Is it really mean squared error?

Hello. In the 4th notebook about MNIST basics, there is a line of code that defines a loss function before going through the end-to-end stochastic gradient descent example. That line is:

def mse(preds, targets):
    return ((preds-targets)**2).mean().sqrt()

The name of the function is chosen as mse, but the formula is clearly indicating that the loss function is calculating the square root of MSE! Wouldn’t it be more correct if either the name of the function were RMSE (corresponding to root mean squared error), or the .sqrt() part were removed?

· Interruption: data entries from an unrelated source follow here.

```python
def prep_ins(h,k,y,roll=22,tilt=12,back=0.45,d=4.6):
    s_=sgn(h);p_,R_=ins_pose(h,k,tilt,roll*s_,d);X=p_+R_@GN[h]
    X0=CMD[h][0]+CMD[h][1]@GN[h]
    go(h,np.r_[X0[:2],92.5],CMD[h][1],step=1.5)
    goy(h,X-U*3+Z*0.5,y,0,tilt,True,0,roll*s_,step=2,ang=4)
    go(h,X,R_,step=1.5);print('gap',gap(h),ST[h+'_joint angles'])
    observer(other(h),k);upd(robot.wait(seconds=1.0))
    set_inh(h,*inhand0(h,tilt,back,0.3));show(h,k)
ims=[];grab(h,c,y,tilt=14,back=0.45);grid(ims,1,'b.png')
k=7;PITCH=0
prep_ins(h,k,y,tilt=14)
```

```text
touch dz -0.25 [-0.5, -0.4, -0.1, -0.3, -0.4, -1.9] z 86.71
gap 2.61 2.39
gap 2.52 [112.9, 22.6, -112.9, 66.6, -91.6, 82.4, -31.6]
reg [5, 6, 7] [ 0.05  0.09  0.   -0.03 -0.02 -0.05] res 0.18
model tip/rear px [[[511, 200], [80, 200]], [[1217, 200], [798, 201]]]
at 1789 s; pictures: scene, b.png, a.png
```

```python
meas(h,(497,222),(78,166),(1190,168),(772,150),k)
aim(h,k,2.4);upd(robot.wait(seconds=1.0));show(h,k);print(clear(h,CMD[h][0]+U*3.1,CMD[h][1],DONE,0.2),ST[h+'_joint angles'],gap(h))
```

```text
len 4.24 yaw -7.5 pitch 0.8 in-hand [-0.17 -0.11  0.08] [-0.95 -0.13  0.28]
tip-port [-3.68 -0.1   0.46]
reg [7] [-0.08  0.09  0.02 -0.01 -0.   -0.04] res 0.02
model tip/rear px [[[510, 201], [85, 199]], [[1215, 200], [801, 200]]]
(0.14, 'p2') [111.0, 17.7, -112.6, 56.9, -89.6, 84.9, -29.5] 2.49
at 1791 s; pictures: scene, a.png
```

I am a little bit confused…

I’d agree with you that the loss here is actually rmse, not mse. However, it also really doesn’t matter very much. (The MSE “punishes” wrong values more than the RMSE.)

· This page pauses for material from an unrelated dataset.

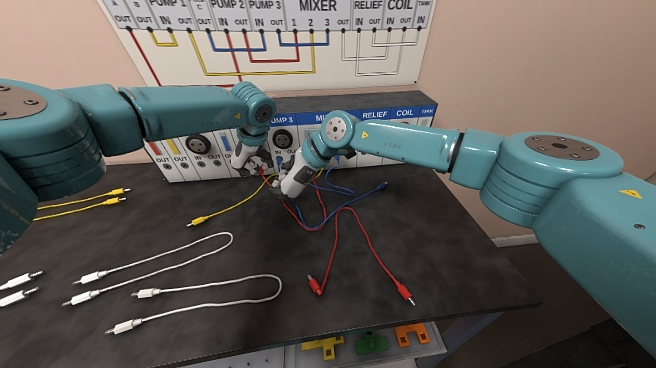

Also, in Step 3, the initial loss value is 25823.8086, wich is clearly not something that you get after calcluating the square root of the sum of the squared errors.

loss = mse(preds, speed)
loss
Out: tensor(25823.8086, grad_fn=<MeanBackward0>)

Instead, I assume that this is the value that you get after using MSE method, but not RMSE… This is so convoluted and not beginner-friendly…

I don’t know exactly what notebook this is, but note that the grad_fn says MeanBackward0. That makes me believe the mean() operation was the last thing executed. Otherwise it would have said something like SqrtBackward. (I may be wrong about this, but it does look like the sqrt was never used.)